Кривые дорожки слез зазмеились по черному лицу. А может быть, они и раньше были, не первые это слезы. Но человек даже не попытался встать с четверенек.

- Брось, - еще тише сказал Железняков. - Сейчас же брось. Яд это.

- Товарищ командир, - так же тихо, но жалобно прошептал пехотинец. - Не отымайте, товарищ командир. Прелестное же мясо.

А его красная рука все полоскала, полоскала черные лохмотья конского мяса. И по-прежнему бесстрастно сверкала голубой чистотой вода холодного снежного ручья, стремительно несущегося к реке Перекше мимо двух голодных людей.

Конница Белова. Конница Белова! Кавкорпус, прорвавшийся в середине зимы через Варшавское шоссе и раскидавший в полях близ Варшавки сотни лошадей, сраженных с неба самолетами, которых у тебя не было. Может быть, весною ты спасешь его - черного пехотинца, - конница Белова? Последним куском конины спасешь?

* * *

Железняков шагал к лесу, изо всех сил сдерживая клокотавшую боль, шагал, не сказав ничего больше там, у ручья. И всю дорогу вбивая каблуками в землю, печатая на ней тяжелые слова:

"Прелестное мясо… прелестное мясо".

Будь ты проклята, война. Пусть он умрет. Он все равно умрет. Но пусть ему хоть покажется, что он был сыт перед смертью.

А слезы текли и текли, щекотные, соленые, остановить их он не мог, не хотел, да, наверно, и не замечал, до самого леса прощался с погибающим от голода пехотинцем.

И не с ним одним. Нет, не с одним.

Железняков шел в тылы вроде бы за чем‑то другим. Но в душе‑то он знал, что сейчас будет. Только признаться в этом не мог даже самому себе. Не хотел признаваться. Слов таких вслух сказать не хотел. А знать‑то он знал. Шел он спасать батарею. Понимая, хорошо понимая, что и сам может погибнуть и бойцов своих не спасти, не сберечь. Но больше ничего у него не было в запасе. Ничем, кроме этого, не мог он рискнуть. Только самим собою.

* * *

Старшина Пустынников с двумя ездовыми дошел до дивизионного обменного пункта, а потом добрался аж до армейского продовольственного склада.
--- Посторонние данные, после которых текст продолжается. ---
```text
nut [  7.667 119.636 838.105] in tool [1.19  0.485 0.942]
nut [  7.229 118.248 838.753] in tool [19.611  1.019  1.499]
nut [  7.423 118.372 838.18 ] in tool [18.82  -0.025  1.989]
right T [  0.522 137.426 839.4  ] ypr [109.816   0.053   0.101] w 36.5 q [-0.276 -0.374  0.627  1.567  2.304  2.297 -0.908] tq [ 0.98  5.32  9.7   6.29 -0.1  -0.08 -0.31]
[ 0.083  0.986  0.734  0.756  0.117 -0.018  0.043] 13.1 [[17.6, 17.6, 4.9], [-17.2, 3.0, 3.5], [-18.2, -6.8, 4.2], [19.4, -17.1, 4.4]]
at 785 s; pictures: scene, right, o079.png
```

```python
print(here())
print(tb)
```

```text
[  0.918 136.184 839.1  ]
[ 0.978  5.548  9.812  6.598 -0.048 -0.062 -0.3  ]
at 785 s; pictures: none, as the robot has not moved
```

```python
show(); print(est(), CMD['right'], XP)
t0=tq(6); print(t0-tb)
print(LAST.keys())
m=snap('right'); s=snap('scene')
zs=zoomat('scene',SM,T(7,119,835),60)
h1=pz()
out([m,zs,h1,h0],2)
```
Но даже у своих земляков–саратовцев не выпросил хоть по четверти сухаря на артиллериста, ничего не добыл для батареи.

Перво-наперво на складах ничего нет.

И потом запуганные все. Капитана там какого‑то ихнего, рассказывают, московский генерал своею рукою что ли шлепнул из пистолета за полмешка сухарей. И еще кого‑то. Тот сшустрил и того меньше. Там все рапорта пишут на передовую просятся.

Боятся ее как черт ладана, а пишут. Лучше, говорят, в окопе с голода умереть. Про пули теперь и не вспоминают.

Так и не дали старшине ничего. Даже земляки.

Иди, посоветовали, под Юхнов. Там, на шоссейке, все есть. Помогут.

Так ведь до шоссейки, по нынешним силам и дорогам, дней с десять тащиться. Пока доберешься, всех постреляют за дезертирство. Порядили, подумали, пришлось вернуться. И так они чуть ли не трое суток плавали в грязи по пузо.